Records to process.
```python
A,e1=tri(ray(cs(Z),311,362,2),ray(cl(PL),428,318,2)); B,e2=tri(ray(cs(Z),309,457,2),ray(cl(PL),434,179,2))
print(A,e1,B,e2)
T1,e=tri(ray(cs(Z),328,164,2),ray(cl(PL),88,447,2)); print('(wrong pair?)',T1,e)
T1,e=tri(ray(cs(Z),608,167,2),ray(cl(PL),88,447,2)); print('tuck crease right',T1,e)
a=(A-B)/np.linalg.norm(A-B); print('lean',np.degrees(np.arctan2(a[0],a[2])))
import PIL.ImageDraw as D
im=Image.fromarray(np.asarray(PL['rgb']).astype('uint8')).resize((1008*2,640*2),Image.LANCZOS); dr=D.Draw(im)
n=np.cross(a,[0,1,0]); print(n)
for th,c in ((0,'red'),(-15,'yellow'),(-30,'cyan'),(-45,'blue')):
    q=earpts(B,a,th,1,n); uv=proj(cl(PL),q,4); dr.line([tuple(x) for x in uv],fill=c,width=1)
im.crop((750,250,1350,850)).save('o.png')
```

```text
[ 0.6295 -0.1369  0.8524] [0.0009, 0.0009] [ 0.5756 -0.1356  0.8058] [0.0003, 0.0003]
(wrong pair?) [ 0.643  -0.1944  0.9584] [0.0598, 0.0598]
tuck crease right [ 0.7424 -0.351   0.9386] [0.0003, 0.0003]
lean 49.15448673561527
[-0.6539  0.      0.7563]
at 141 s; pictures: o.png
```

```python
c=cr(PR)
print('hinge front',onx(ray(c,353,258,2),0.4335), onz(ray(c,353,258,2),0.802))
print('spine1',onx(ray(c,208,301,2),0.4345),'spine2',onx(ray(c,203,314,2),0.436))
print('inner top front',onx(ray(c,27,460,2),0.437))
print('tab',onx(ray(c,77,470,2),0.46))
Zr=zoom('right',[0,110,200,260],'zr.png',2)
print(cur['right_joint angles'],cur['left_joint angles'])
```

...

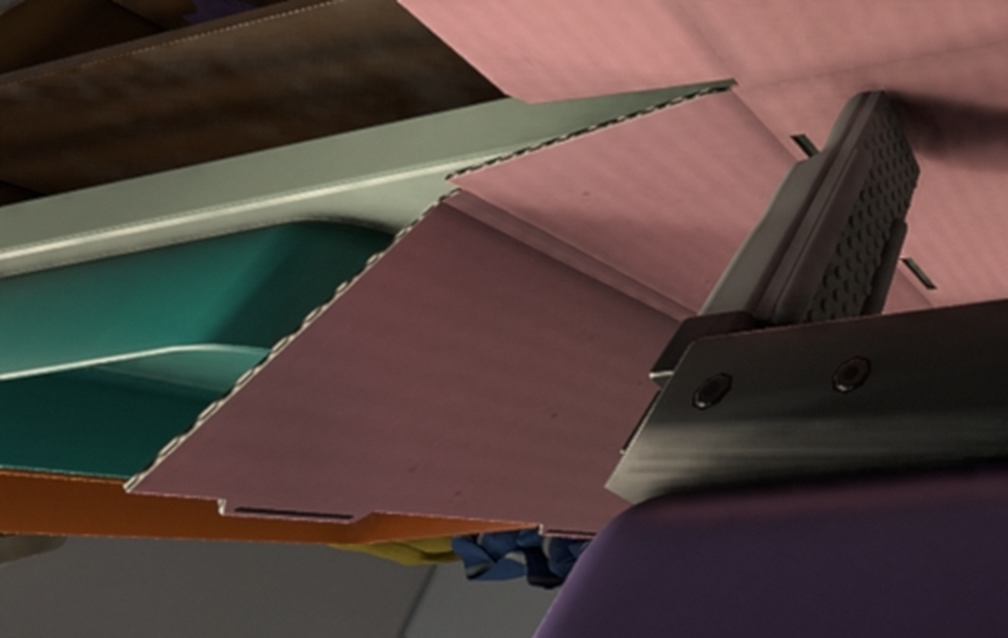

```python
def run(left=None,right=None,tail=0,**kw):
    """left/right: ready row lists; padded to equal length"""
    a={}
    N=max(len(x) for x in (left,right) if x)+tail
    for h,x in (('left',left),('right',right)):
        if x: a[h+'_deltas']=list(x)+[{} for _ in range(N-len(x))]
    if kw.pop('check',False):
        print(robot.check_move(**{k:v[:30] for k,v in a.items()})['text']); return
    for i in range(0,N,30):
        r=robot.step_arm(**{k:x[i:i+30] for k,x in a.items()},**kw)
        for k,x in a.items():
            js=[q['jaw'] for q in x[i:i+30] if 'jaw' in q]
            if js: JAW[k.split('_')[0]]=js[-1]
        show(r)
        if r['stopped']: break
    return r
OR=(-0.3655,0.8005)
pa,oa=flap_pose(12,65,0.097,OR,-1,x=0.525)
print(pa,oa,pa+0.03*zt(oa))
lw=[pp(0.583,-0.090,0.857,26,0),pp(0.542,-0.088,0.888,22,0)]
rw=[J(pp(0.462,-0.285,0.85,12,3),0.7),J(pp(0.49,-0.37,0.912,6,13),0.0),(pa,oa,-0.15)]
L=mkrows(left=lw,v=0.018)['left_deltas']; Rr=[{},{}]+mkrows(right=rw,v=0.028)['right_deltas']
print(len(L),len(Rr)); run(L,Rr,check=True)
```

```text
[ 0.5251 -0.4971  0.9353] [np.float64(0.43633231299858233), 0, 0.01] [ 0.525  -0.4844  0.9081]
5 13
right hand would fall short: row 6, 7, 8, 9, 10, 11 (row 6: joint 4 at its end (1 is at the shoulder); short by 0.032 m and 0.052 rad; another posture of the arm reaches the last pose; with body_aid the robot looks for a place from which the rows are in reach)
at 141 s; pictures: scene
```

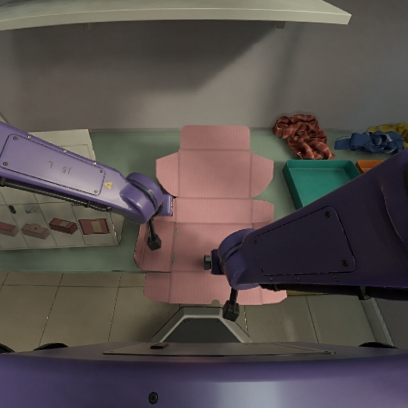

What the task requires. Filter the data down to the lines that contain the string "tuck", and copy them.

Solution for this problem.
T1,e=tri(ray(cs(Z),608,167,2),ray(cl(PL),88,447,2)); print('tuck crease right',T1,e)
tuck crease right [ 0.7424 -0.351   0.9386] [0.0003, 0.0003]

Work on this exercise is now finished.